Teaching Kids How to Give, Save and Spend

4 Oct

Save or Spend

How to teach kids about saving vs. spending.


Steven B.Smith, CEO of Finicity, believes the sooner we start teaching our children about the basic principles of giving, saving and spending, the better. Here are his tips:

Ages 4-7

  • Teach them to save. Based on Stanford University research, children who learn delayed gratification (patience) at an early age have a much better chance for success as adults. Label three jars or envelopes as “Give”, “Save”, and “Spend”. Every time allowance is earned or birthday money is received, teach them to save a portion of that income. Savings can be used to purchase bigger items they really want but require a much larger sum of money. It can also be used for teaching investment principles. Developing the habit of saving and patiently waiting will prevent them from becoming impulsive and emotional spenders.
  • Let them decide. Allow your children to make spending decisions but also let them experience the consequences of bad spending decisions. Do not bail them out! If your child wants to spend their money on a toy just because they have to have something now, let them, but also teach them that the toy they really wanted can’t be bought until they save for it again. This is a great way to teach them that choices have consequences!
  • Reward them: Start by teaching your children to take care of their space (bedroom, bathroom, etc.) Create a simple work chart where you can check off tasks performed. Establish a reward system where your child regularly gets the opportunity to earn a “job well done” prize. Since you don’t want your child to assume that every time they make the bed or pick up toys they should expect a payment, set clear standards and expectations around achieving the prize.

Ages 8-13

  • 10-10-80 money rule: Whatever “income” they earn, teach your child to save 10%, designate 10% towards a charitable cause of their choice, and to live on the remaining 80%. This simple money rule will cultivate in them the habit of regular saving (which is one of the secrets to long term financial success), to be generous (those who give tend to lead much happier, content lives) and to live within their means.
  • 15-day waiting period on major purchases: In order to teach your child about the dangers of impulse buying, implement a 15-day waiting rule on purchases.

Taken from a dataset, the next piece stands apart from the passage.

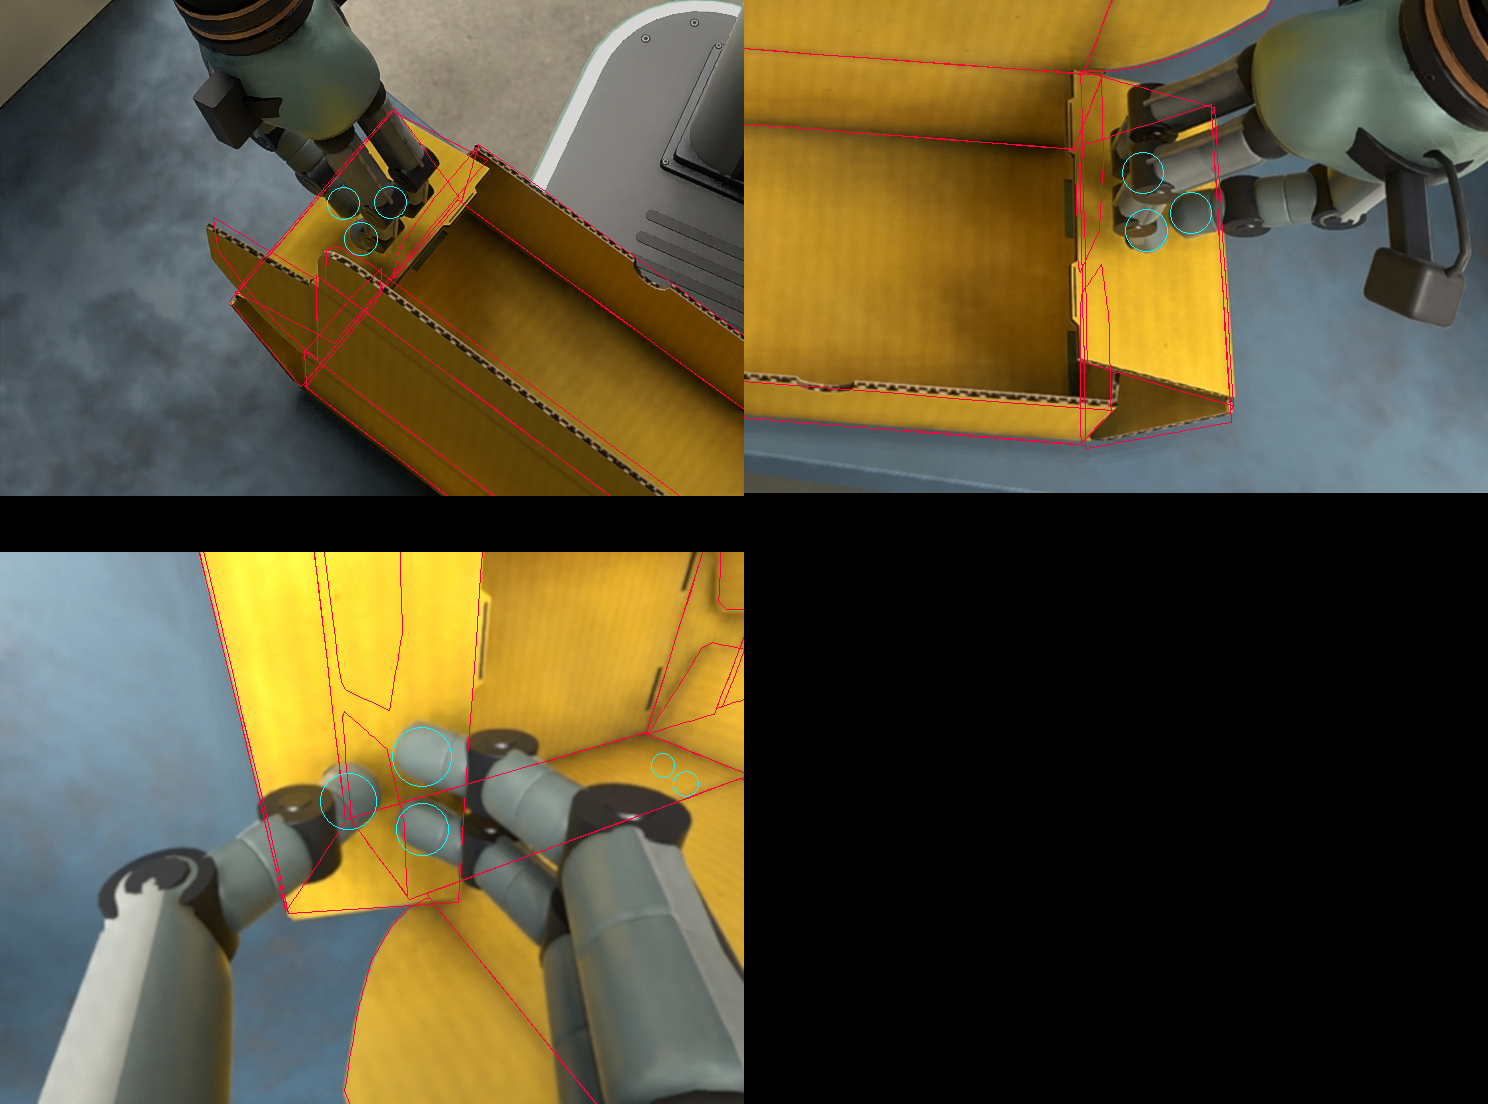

First, set a dollar amount, which will constitute a “major purchase”, then apply the 15-day waiting period to anything that exceed the set amount. Fifteen days can feel like an eternity to your child, so make it fun. Go on an online “bargain” hunt and see if you can find the item your child is looking for at the best price. Create a fun reward system for each day of the waiting period.

Ages 14-17

  • Investing basics: Investing can be a complicated topic, but there are ways to make it simple and fun, especially at this age. First, talk to your child about different ways to “grow” their money and the difference between short-term saving and long-term investing. Show them simple numerical examples of what returns a long-term interest bearing account can have on the bottom line. Introduce your child to simple ideas of risk when it comes to investing and talk to them about diversification concept – dividing their investment money into 5-7 different options to mitigate the risk.
  • Practical investing idea: A great way to teach your child about investing and risk is to designate a specific amount that you and your child will be able to invest together. Have them read/research simple concepts like a CD, money market account or a mutual fund. Once they’ve research and understood few of the options allow them to choose the investment path and have fun watching the fund grow!
  • Budgeting with technology: Because of their familiarity with technology, this age group is also a perfect candidate to be introduced to an online budgeting tool in order to manage their income in a way that’s familiar and natural to them. Once they have a checking account, a tool like Mvelopes will help them not only set up an old fashioned envelope based budget, but it will help them know instantly how much money they have available in each category (or e-envelope) for spending. It’s a great way to help them control impulse spending.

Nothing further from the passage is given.